A: People have become more confident in who they are as human beings. They’ve become a little more confident of their own being. If you are of Asian descent, you’re more confident being of Asian descent, you don’t have to be a part of the melting pot. What happens is nobody feels like they are a second-class citizen. Everybody feels that they are a part of this great country.

Q: What are your biggest successes?

A: That the people of Canada have accepted me and my style of food and cooking as a part of a benchmark. People have said this is the standard you should live by. … Not the wealth, not the fame, but the love that has been bestowed upon me by the people, I think, has been my greatest strength.

Q: What has been your biggest failure?

A: The production facility that I started, that I still have, that has taken five years to stand on its own feet. I thought that within two years, we’d be able to turn things around and make a lot of money on it, but that didn’t happen. It happened that it took five years to turn the thing around, and it is still not fully turned around. It has taken a lot of time to mature. It has turned around now. I’m feeling a lot more comfortable about it after five years, but the first five years have been really, really hard.

Q: What’s the biggest lesson you’ve learned from your career thus far?

A: There’s no pill to living your life in this world. There’s no one attribute to it. It’s just tenacity and how long can you carry it. It’s like going and doing yoga. You can do yoga for an hour or you can do yoga for three hours. You go for a run, you can run one kilometre or three. My challenge is that I’ve always wanted to keep running and running until I drop. And that’s my style. There’s no one lesson. … I would never say there’s one pill to become successful and famous. It’s a little bit of everything.

Q: You and your wife are both entrepreneurs. Has that influenced your children?

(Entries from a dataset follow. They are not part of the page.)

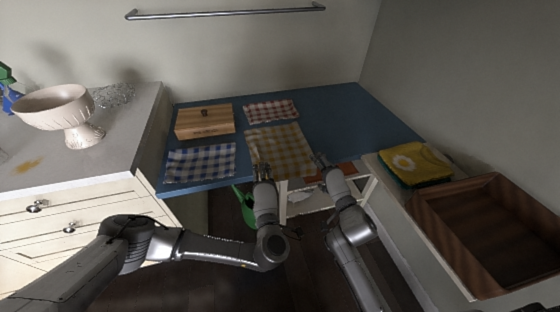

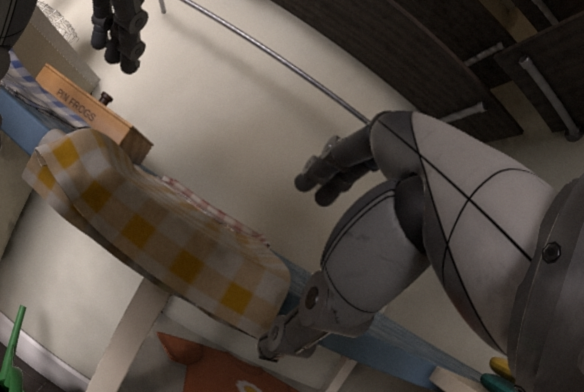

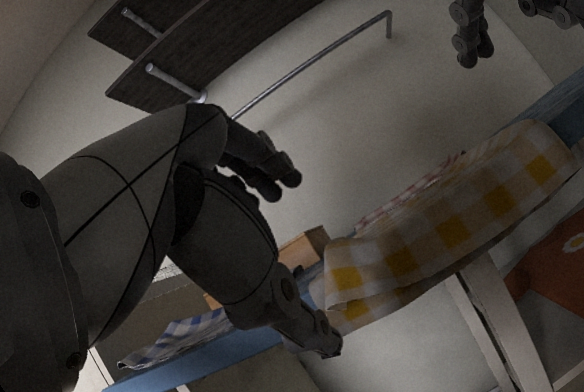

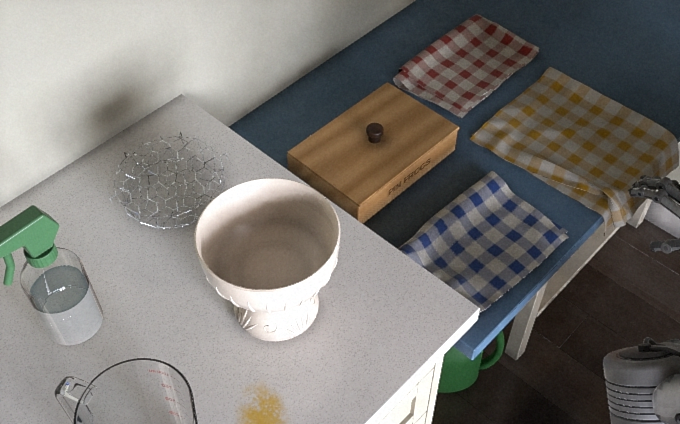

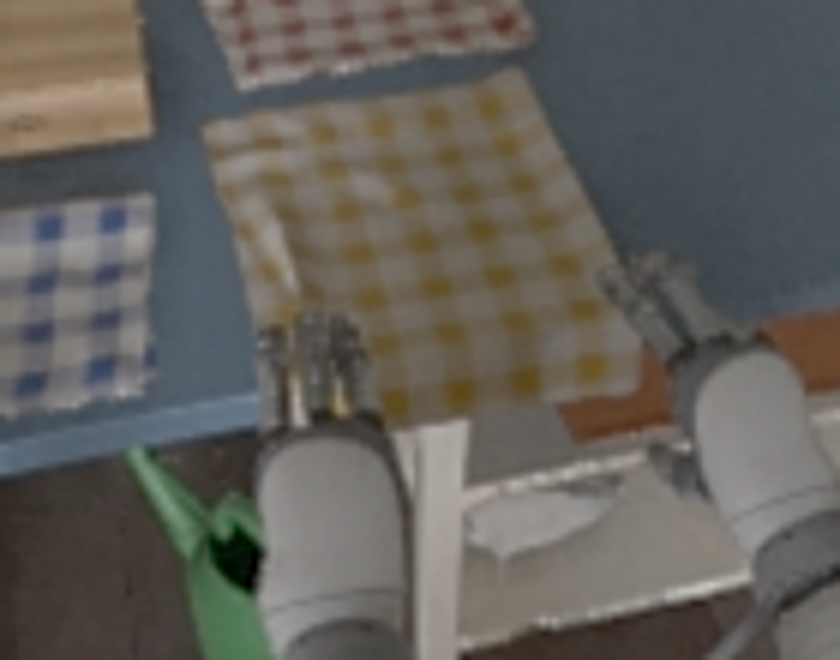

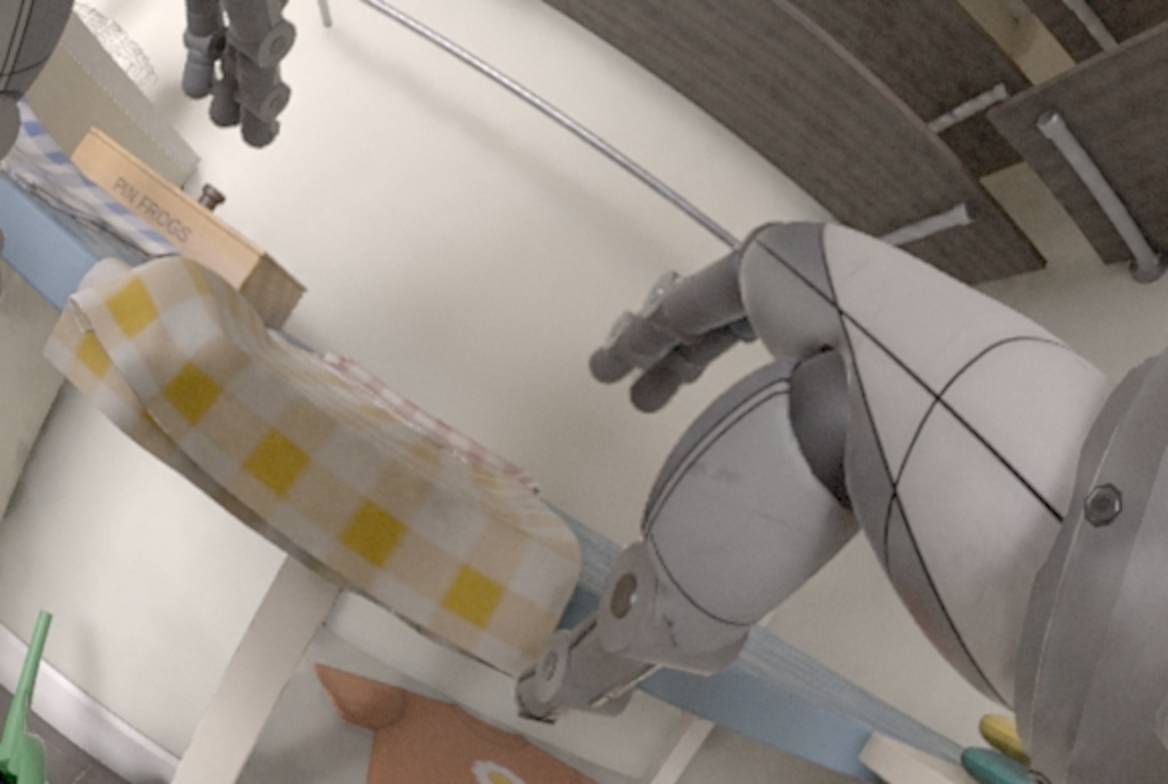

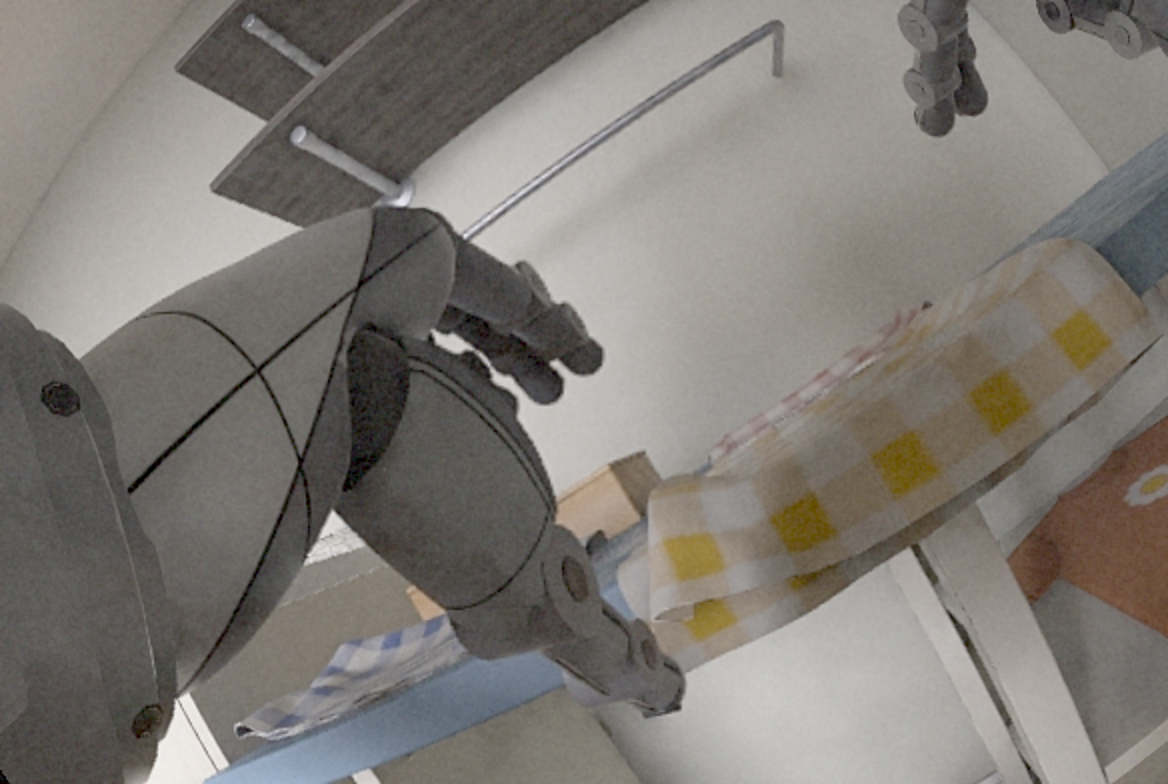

A: Kids are going to be their own individuals. It’s like an osmosis process. If they learn something from you and they pass it on, great. And if they don’t, then that’s their life. Our job is to give them the best platform possible so they can go out there and be successful. So we send them to proper schools, educate them properly, take care of them and show them respect for other human beings. ... Whether they enter this business or anything else, all I’ve told my girls is, actually, “Do something that you believe in, that you’re passionate about. Don’t do anything for the sake of doing it.”